Pages

Search This Blog

Sunday, March 13, 2011

Personal Finance: Tax experts might hurt chance for college aid

When in doubt, people go to experts.

But beware if you turn to an expert with your Free Application for Federal Student Aid, the form required to apply for college financial aid, which many parents are now rushing to complete.



The typical tax professional who helps with your tax return may not be equipped to maximize your financial aid. In fact, your tax preparer may inadvertently undermine your chances of getting aid.

This seems improbable to many people because tax preparers try to show Uncle Sam that you have a low income so you can get a refund. Seemingly, that would be the same strategy for winning financial aid for college. After all, aid is based on income, and so having a lower income should increase the chances of getting aid.

2 forms, not the same
However, the complex formula built into the questions you answer on your FAFSA calculates your income and family expenses differently than the formula built into your tax return. People who think tax returns and FAFSAs operate the same can end up shooting themselves in the foot when it comes to aid for college.

For example, financial aid consultant Kalman Chany points out that if your tax preparer gets you a refund, you will have to report it on next year's tax form as part of your adjusted gross income.

"If you collect an average state and local refund of $1,600 each year over the four college years, you may have cost yourself as much as $3,000 in grant money," Chany says in his book, Paying for College Without Going Broke.

Look for the right pro
Also, certain strategies for cutting income on tax forms fail to reflect expenses you have incurred, such as Social Security and Medicare. While that's fine for taxes, on your FAFSA form, this might leave you looking like you are in better shape financially than you are. Converting an IRA into a Roth IRA also might make sense for taxes, but could hurt you when applying for financial aid. In addition, putting money into 401(k)s and IRAs can help boost a tax refund, but won't help you with financial aid.

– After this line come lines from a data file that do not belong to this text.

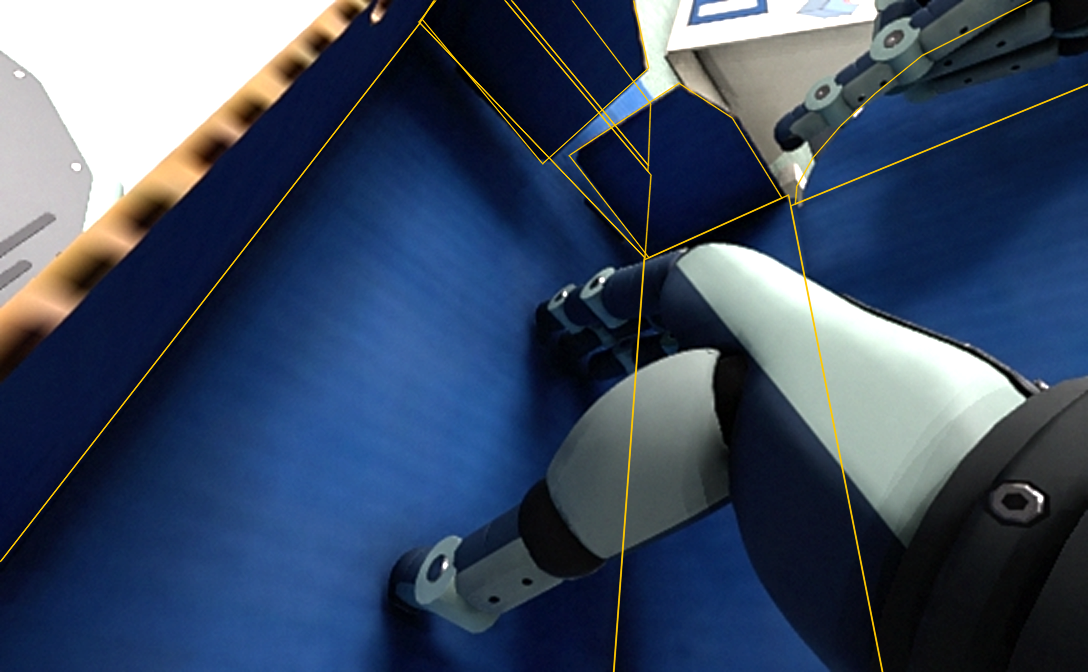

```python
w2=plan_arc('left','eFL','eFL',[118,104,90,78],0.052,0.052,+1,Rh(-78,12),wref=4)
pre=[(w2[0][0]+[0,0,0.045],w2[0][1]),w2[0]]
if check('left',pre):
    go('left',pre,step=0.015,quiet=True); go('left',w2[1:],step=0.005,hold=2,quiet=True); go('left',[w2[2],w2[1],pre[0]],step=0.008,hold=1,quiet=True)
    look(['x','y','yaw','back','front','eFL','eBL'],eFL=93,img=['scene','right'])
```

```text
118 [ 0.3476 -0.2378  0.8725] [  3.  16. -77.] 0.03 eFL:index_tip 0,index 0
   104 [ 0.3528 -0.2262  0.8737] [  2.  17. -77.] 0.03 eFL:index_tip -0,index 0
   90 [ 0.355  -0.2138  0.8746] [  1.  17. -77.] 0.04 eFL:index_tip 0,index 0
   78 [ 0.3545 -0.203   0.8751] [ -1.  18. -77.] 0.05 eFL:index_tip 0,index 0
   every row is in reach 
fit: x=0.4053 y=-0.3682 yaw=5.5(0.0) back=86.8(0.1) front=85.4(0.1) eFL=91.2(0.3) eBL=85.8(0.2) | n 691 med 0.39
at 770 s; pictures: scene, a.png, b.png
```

Meanwhile, if you are getting help on your taxes and you also are applying for financial aid this year, choose a tax professional who also understands the quirky formula for financial aid. Certified public accounts, or CPAs, who also use the CCPS designation are certified college planning specialists aware of the FAFSA formula.

Check in your community for free clinics on preparing your FAFSA. But keep in mind that you can become more skilled than many tax professionals with the FAFSA if you read Paying for College Without Going Broke.